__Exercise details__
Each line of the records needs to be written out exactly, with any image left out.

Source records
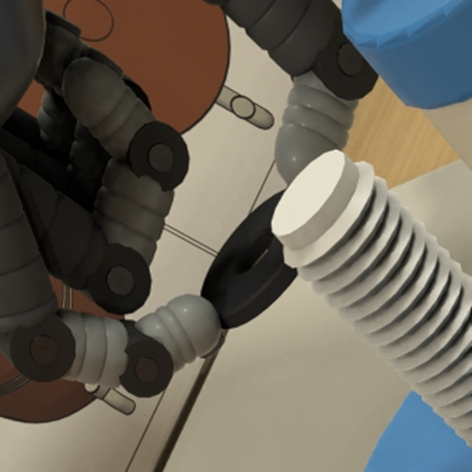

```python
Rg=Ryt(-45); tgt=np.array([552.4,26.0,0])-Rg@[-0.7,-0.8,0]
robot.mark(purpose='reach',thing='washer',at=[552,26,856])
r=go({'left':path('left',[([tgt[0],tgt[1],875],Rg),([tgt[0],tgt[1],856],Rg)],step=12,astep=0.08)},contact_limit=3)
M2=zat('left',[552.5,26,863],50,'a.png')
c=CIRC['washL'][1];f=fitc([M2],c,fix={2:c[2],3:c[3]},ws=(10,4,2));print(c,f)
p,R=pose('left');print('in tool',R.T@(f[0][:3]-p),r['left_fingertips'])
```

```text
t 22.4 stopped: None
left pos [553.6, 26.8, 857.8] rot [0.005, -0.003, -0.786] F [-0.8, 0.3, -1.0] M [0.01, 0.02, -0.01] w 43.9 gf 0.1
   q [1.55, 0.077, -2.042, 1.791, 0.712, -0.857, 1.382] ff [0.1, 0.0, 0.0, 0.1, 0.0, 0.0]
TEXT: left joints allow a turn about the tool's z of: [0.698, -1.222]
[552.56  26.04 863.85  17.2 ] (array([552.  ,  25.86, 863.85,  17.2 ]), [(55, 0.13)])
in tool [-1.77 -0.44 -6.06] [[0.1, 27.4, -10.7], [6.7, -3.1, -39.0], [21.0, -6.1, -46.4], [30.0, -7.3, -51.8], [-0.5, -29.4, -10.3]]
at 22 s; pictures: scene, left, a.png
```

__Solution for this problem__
```python
Rg=Ryt(-45); tgt=np.array([552.4,26.0,0])-Rg@[-0.7,-0.8,0]
robot.mark(purpose='reach',thing='washer',at=[552,26,856])
r=go({'left':path('left',[([tgt[0],tgt[1],875],Rg),([tgt[0],tgt[1],856],Rg)],step=12,astep=0.08)},contact_limit=3)
M2=zat('left',[552.5,26,863],50,'a.png')
c=CIRC['washL'][1];f=fitc([M2],c,fix={2:c[2],3:c[3]},ws=(10,4,2));print(c,f)
p,R=pose('left');print('in tool',R.T@(f[0][:3]-p),r['left_fingertips'])
```

```text
t 22.4 stopped: None
left pos [553.6, 26.8, 857.8] rot [0.005, -0.003, -0.786] F [-0.8, 0.3, -1.0] M [0.01, 0.02, -0.01] w 43.9 gf 0.1
   q [1.55, 0.077, -2.042, 1.791, 0.712, -0.857, 1.382] ff [0.1, 0.0, 0.0, 0.1, 0.0, 0.0]
TEXT: left joints allow a turn about the tool's z of: [0.698, -1.222]
[552.56  26.04 863.85  17.2 ] (array([552.  ,  25.86, 863.85,  17.2 ]), [(55, 0.13)])
in tool [-1.77 -0.44 -6.06] [[0.1, 27.4, -10.7], [6.7, -3.1, -39.0], [21.0, -6.1, -46.4], [30.0, -7.3, -51.8], [-0.5, -29.4, -10.3]]
at 22 s; pictures: scene, left, a.png
```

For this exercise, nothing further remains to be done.